Release Date: September 27th, 2013 (UK); October 4th, 2013 (US)
Genre: Crime; Drama; Thriller
Starring: Justin Timberlake, Ben Affleck, Gemma Arterton
At some point near the beginning of Runner Runner, Justin Timberlake’s snappy student Richie Furst says, “Make no mistake, if you’re betting something, you’re gambling”. In this solitary sentence the character sums up the film within which he aimlessly meanders. It’s such a throwaway line, one that is so obvious it becomes irrelevant. Much like the whole of Brad Furman’s utterly conventional outing. But more than that, the words resonate with truth. Runner Runner isn’t betting on anything other than the knowledge that its audience is well-versed in poker lingo. There is no gambling going on here, only playing it safe. And safety is really boring.
Having blown his big break in Wall Street, Richie Furst (Justin Timberlake) is now ploughing his way through college. Unable to afford the master’s jump, Richie gambles all of his savings in a game of online poker and comes up short. Though, it turns out he’s been conned by Ivan Block (Ben Affleck), a rich business tycoon whom Richie endeavours to tell off in Costa Rica.
For a film centred on gambling — a concept pillared by unpredictability — Runner Runner is endlessly predictable. It relies on cheap normalities more often than not, and subsequently fails to sizzle in any way. Proceedings kick-off with yet another montage comprised of news reports, an introductory method that is becoming increasingly common in contemporary cinema. It’s too easy. Writing partners Brian Koppelman and David Levien contribute a screenplay bereft of originality and stained by familiarity; we watch the typical story of a guy with a gift (this time it’s intellect) who decides to throw everything away by dabbling in unethical stuff. Where does this bustling need to be edgy come from?

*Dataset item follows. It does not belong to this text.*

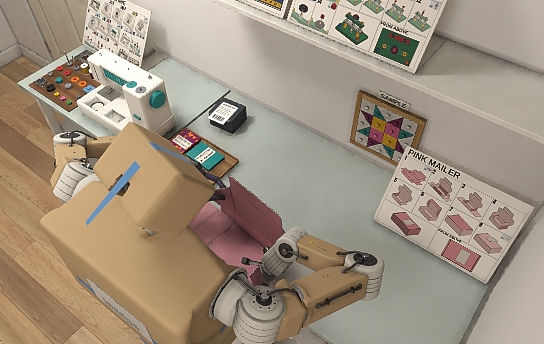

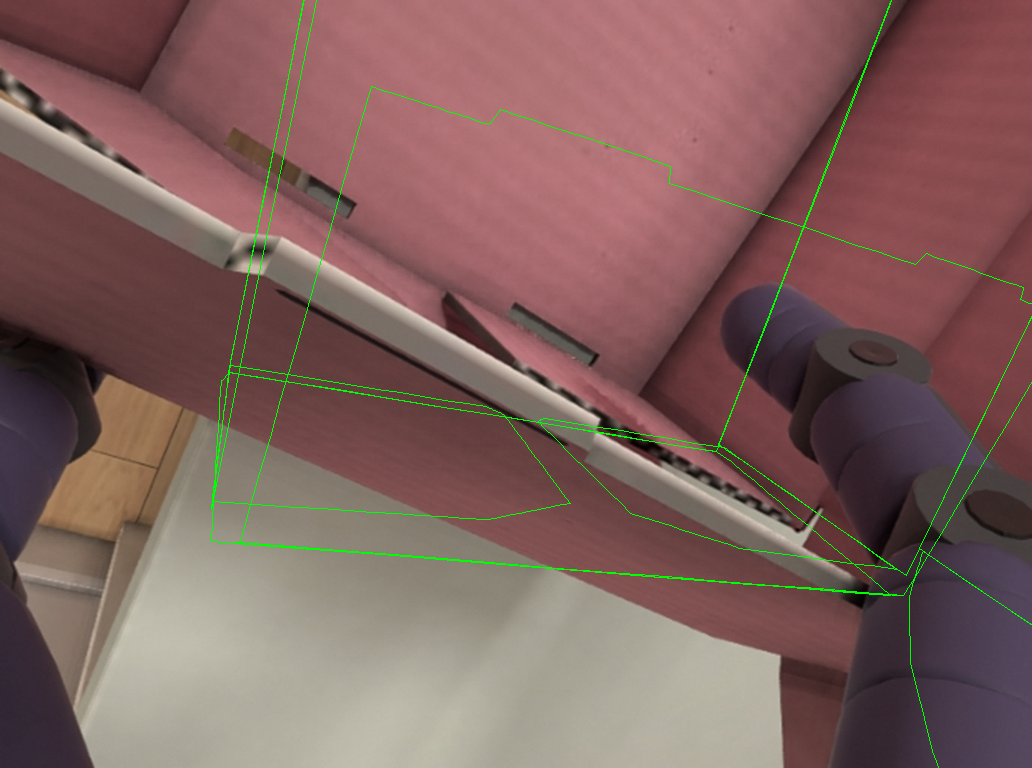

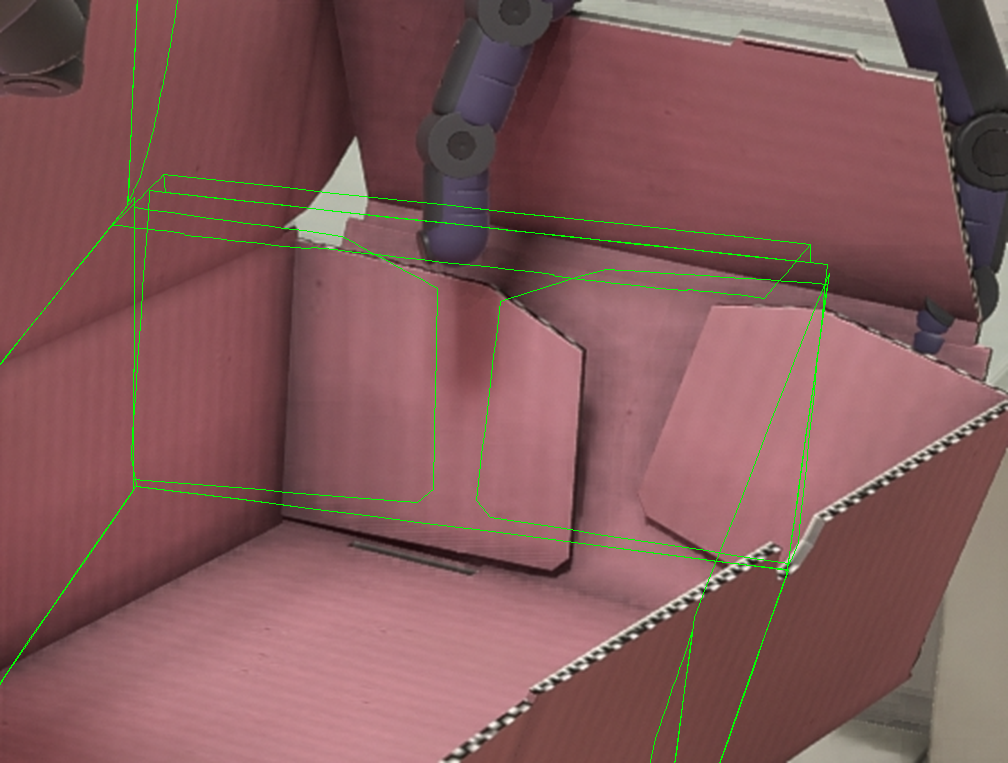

A troubled parent of course (this time it’s the father), a dad who lived beyond his means and not with his son’s best interests at heart.
We struggle to engage with the film then, primarily due to the trampled road down which it blindly ventures, and behind many better pieces that have gone before. Timberlake himself has starred in a more focused slick-fest, The Social Network, a flick that Runner Runner seemingly aspires to be. That film had Aaron Sorkin’s witty script and David Fincher’s scintillating direction, whereas this would claw at the chance to boast half of the aforementioned duo’s inventiveness. Unless we’re quoting lines to demonstrate an incessantly plodding nature, the dialogue is severely unmemorable. It is a shame too, for a more enterprising approach might have made this a sleek addition to The Social Network or even Ocean’s Eleven brand. Yet, it’s not even on 21’s table.
And it is not as if the filmmakers aren’t trying to add a stand-out quality, they just frequently miss the mark. Richie wanders into a nightclub fairly early on where there is an obvious attempt to infuse events with style. Camera glued to the travelling student, an array of luminous colours give way to a myriad of energetic tunes. What should be glossy instead feels forced and unnatural. The moment is too music video-esque. In fact the whole presentation is laced with this sense of unimportance — chopping a few scenes wouldn’t make any difference. Nor would the addition of Kanye West miming lyrics to his new song.
When we’re not being bogged down by uneventful narrative, we’re still challenged to fend off relentless onslaughts of casino lingo. The entire opening poker scene is a verbal tennis match, Timberlake constantly serving to our body with language that is either too difficult to grasp or too boring to care about. Furman and company revel in the speech. As do their characters, who collectively spend large periods of time explaining the plot and, in doing so, don’t really condone gambling. Just the illegal side of it. Betting is an inherently negatively regarded activity, which presents a problem in so much as there is a resultant air of deceit that surrounds all of the characters from the start.
Ben Affleck is the one who phones it in most often. And who can blame him? Post-Argo, and probably still basking in that rich, dense frame of mind during filming, it is no wonder that he gives off the impression of someone memorising and then robotically regurgitating lines. He plays Ivan Block. Block calls his boat ‘The House’ because “the house always wins”. He’s a millionaire. Even the imperiously charismatic Justin Timberlake’s attempts to overcome the dreary script are unfounded. His character is a bit rubbish too — Richie is so desperate to gain a master’s degree that he gambles away all of his tuition money and then leaves college forever. When the filmmakers remember she is on the payroll, Gemma Arterton appears. Like the others she’s much better than the stinker of a role afforded to her, but Arterton does make an effort and is quite amiable.
Runner Runner is an intuition vacuum. By the time any shallow complexities begin we’ve been too dazed by convention and a superfluous insistence on casino-tongue to figure anything out. It’s not necessarily a badly made film, or even a bad film at all. It’s just really dull.